Like the microplastics in our bodies, the optimizer ethos permeates our culture—social/media, policy, commerce, you name it. This is by design: American capitalism (ableism 🤝 racism 🤝 eugenics) puts the onus of survival on the individual, which means it’s your fault if you’re sick, and doubly so if you stay that way. Even if you aren’t sick, you still must be a competitor, not in order to achieve personal satisfaction or even material success, but to just get by. “Survival of the fittest” is not a dictum or a destiny, but rather a description of conditions, and its misconstrual is a prime example of this ethos’ entrenchment in all our lives.
Which brings me to this edition of my guide for vetting sadists, dominants, and tops: why would leather spaces be exempt from the seduction of optimization, which creates a commodity out of health (as well as various nebulous notions of wellbeing, wellness, and hygiene)? Especially now that leather has proven to be just as vulnerable to appropriation, co-opting, and commodification as any other subculture?
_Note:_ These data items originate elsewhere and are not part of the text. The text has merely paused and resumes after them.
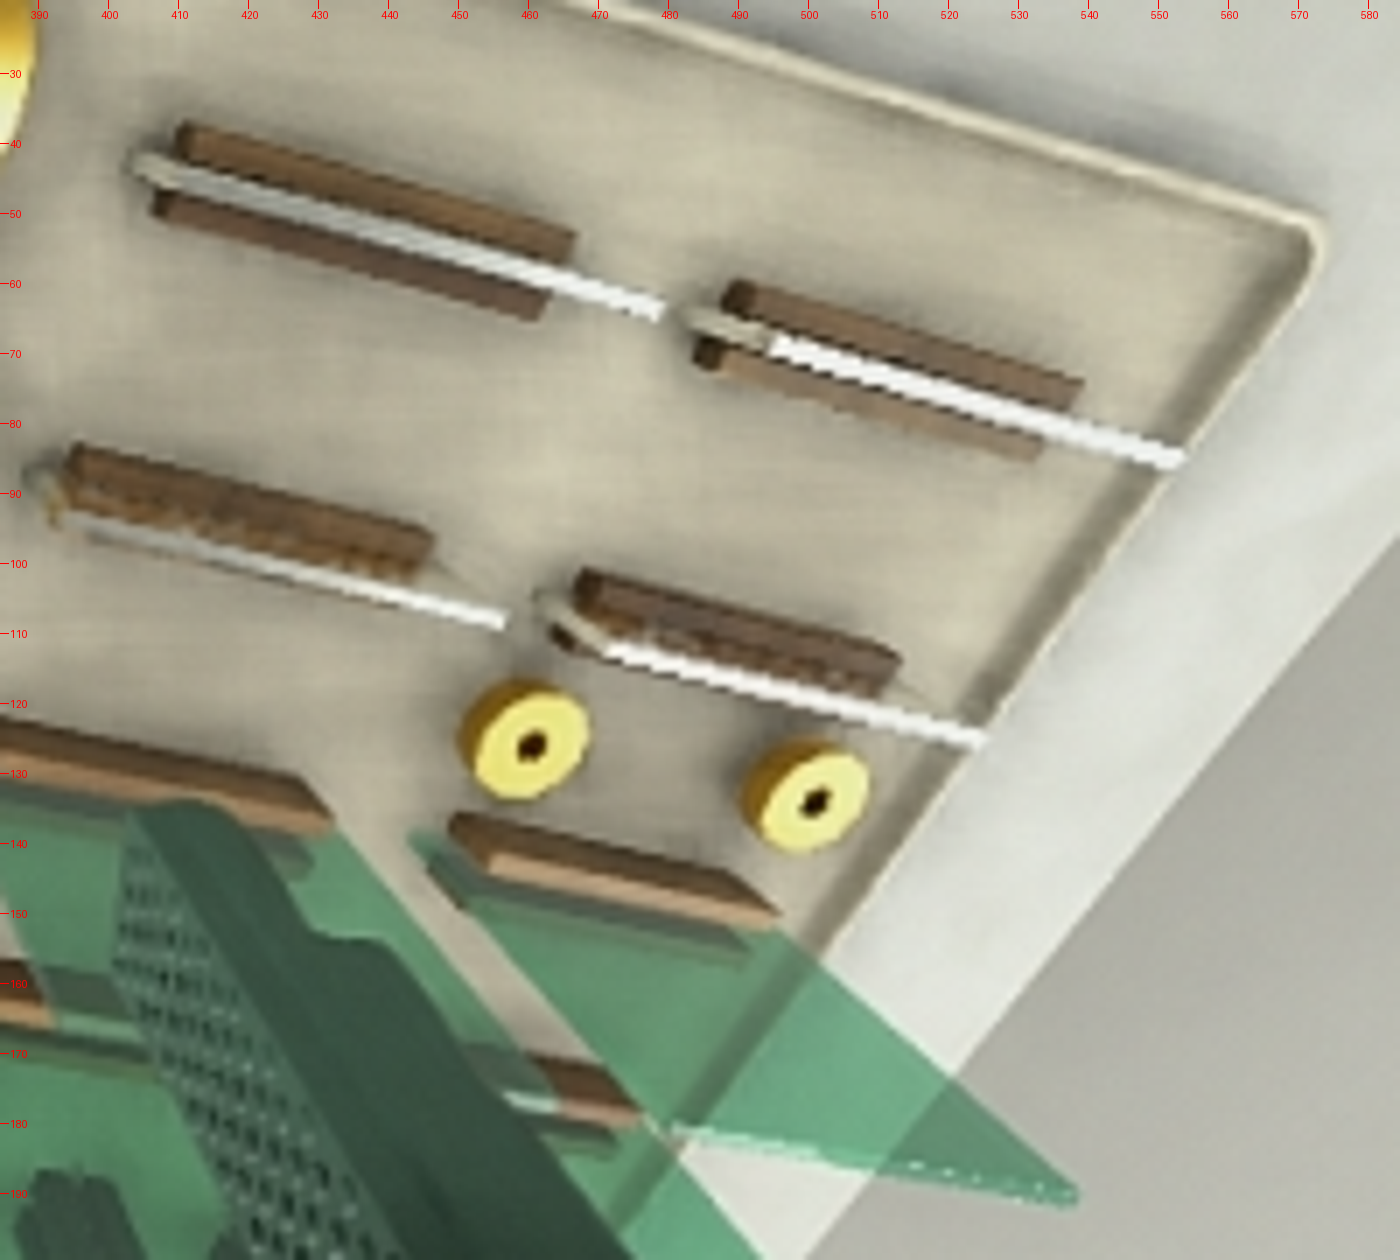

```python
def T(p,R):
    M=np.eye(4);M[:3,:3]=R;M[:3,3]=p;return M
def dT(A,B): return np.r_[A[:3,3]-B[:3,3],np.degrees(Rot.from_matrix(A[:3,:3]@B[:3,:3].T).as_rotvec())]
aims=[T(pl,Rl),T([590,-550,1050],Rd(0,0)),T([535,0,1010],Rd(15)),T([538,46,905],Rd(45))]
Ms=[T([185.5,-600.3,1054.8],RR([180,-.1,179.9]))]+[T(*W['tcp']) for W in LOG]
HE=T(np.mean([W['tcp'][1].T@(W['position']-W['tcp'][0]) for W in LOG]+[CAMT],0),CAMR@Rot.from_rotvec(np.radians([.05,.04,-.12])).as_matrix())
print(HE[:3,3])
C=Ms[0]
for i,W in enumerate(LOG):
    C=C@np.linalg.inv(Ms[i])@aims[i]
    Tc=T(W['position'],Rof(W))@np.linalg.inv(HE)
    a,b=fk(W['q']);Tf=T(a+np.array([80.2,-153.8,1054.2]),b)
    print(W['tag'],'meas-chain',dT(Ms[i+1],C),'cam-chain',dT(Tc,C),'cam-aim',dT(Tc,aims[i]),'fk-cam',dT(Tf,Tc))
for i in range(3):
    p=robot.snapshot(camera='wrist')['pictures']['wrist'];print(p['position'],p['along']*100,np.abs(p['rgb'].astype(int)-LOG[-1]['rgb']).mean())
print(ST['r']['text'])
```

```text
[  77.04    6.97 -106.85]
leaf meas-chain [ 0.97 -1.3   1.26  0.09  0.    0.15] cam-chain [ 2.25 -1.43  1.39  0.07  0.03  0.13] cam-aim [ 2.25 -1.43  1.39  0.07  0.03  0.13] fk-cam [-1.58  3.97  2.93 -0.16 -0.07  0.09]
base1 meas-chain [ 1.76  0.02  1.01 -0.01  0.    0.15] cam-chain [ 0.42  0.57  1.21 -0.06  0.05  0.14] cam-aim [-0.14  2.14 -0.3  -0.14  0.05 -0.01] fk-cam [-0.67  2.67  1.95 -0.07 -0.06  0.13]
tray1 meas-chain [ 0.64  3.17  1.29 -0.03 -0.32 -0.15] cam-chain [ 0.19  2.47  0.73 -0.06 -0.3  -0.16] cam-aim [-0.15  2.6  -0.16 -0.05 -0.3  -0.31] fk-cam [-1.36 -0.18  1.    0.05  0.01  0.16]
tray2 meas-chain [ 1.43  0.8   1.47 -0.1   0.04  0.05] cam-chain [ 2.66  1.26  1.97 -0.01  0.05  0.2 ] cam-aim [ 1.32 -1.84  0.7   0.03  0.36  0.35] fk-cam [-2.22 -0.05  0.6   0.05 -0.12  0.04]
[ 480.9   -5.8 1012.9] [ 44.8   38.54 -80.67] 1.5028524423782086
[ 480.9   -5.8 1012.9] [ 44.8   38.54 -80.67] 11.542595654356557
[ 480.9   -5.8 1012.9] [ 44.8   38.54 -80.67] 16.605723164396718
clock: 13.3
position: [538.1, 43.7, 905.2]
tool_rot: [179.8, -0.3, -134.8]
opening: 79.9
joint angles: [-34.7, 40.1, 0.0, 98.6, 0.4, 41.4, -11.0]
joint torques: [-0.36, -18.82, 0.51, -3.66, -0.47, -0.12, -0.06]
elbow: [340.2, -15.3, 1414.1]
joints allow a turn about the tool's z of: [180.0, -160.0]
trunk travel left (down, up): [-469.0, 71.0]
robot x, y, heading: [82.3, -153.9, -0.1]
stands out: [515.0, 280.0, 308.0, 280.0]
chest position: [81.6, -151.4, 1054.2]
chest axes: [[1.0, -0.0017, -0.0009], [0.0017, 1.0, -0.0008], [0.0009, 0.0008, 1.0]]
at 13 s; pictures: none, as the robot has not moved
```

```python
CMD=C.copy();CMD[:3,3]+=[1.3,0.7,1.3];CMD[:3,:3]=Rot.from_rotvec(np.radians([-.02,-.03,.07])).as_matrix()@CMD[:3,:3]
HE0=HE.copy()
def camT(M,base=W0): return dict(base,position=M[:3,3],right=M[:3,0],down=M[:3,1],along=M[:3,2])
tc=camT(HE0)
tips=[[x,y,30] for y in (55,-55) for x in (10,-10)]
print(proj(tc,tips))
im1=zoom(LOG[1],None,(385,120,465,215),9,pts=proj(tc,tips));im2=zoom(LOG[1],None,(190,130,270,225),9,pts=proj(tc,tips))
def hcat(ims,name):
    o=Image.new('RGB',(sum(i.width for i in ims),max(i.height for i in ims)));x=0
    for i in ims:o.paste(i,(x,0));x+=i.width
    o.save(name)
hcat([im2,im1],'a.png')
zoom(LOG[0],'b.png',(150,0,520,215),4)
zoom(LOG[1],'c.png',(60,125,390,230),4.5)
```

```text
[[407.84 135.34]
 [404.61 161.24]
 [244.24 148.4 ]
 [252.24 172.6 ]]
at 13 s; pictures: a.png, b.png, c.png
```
If anything, the optimizer brain worms may have an even easier time finding purchase in our scene. Because in leather, we don’t just value skill, power, precision, discipline, and control, and the ego required to accomplish them—we fetishize them! We want our SDATs to know what they’re doing (and to be absolutely insufferable about it). So how do we know when that desire for more knowledge and greater technical skill has crossed over into optimizer territory, a place where risk management and connection take a back seat to ego? We may know that safer sadists, dominants, and tops don’t optimize—so how do we use that information to weed out the SDATs who are lost in the sauce?
More on that next time.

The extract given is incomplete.